Après la signature de l’accord de paix et de réconciliation, le 15 mai dernier, nous avons rencontré le promoteur du festival Essakane et natif de la Région de Tombouctou, Manny Al Ansar, qui s’est prêté à nos questions. Il nous a confié sa vision de la situation et ses projets culturels. Lisez.

Le Prétoire : On constate, quelques jours après la signature de l’accord, une recrudescence des attaques et autres violences inouïes dans le nord du Mali. Quelle analyse, faites-vous de cette situation ?

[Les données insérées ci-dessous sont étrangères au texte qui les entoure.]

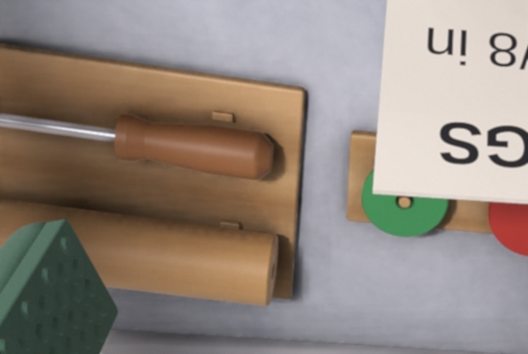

Manny Al Ansar : Une situation regrettable au moment où les espoirs naissent, où tout le monde s’attend à la paix et à la réconciliation et que la situation se normalise, c’est en ce moment qu’on voit une recrudescence des attaques. Mais pour ceux qui sont moins jeunes que moi se souviennent qu’à la veille du pacte national et même quelque temps après sa signature, c’était à peu près la même situation. Il y avait des surenchères. Il y avait des guerres de positionnement. Il  y avait ceux qui essayaient de profiter des derniers jours du désordre pour s’approvisionner ou pour  régler quelques comptes, donc ça ne nous étonne pas beaucoup, mais on espère que c’est juste le dernier soubresaut avant le calme, inch Allah.

Nous venons de signer l’accord pour la paix et la réconciliation nationale avec certains groupes armés. Comment percevez-vous la suite ?  

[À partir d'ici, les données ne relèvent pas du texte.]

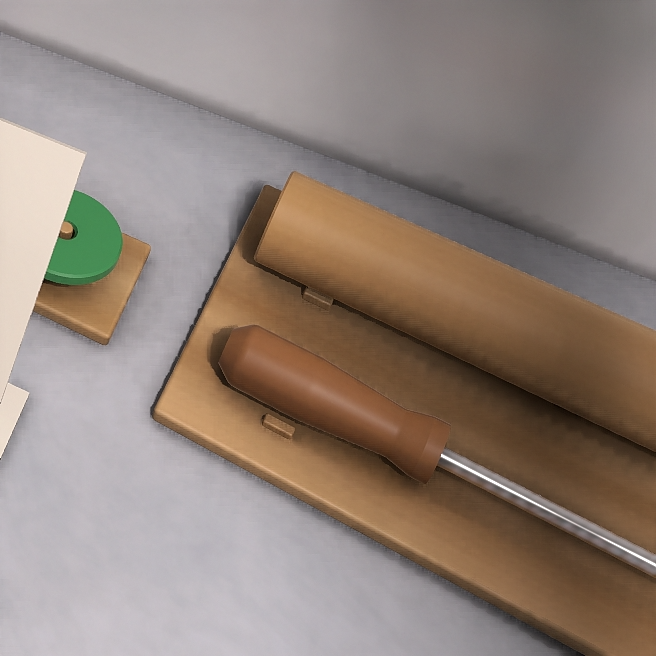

J’ai beaucoup aimé quelqu’un qui a dit, il y’a quelques jours, « ce n’est pas la signature qui est importante c’est plutôt ce que les Maliens ont dans le cœur ». La signature, c’est un papier, ça se respecte, ça se viole en fonction des situations et des intérêts, mais c’est quand même une base juridique. C’est un instrument qui va permettre de fédérer les bonnes volontés, et c’est aussi l’occasion de clarifier ceux qui sont de mauvaise foi. Ce qui me réjouit,  c’est  de voir que les Maliens, vraiment dans leur ensemble, que ça soient ceux qui sont à l’intérieur ou à l’extérieur, la quasi-totalité, sont  fatigués de cette situation. Ça c’est le plus important pour moi, et la communauté internationale aussi est fatiguée de cette situation. Elle nous a beaucoup accompagné, avec, bien sûr, de mauvais pas souvent, en tous cas, que nous on ne comprend pas, mais ils ont leurs raisons. Je ne crois pas sincèrement qu’une communauté internationale va venir ici avec l’esprit d’enfoncer le problème, je ne suis pas aussi pessimiste et accusateur que ça. Je dois le dire, peut-être qu’ils ont leur approche que nous nous ne comprenons pas, mais franchement je pense que la communauté internationale, les grandes nations, le monde entier n’ont pas intérêt à ce  que ce conflit perdure parce que ça peut atteindre des dimensions qui nous dépassent, qui les dépassent eux-mêmes, et personne n’a intérêt que ça continue. Il vaut mieux le circonscrire maintenant avant que ça ne soit trop tard, donc sur ce plan, je reste optimiste.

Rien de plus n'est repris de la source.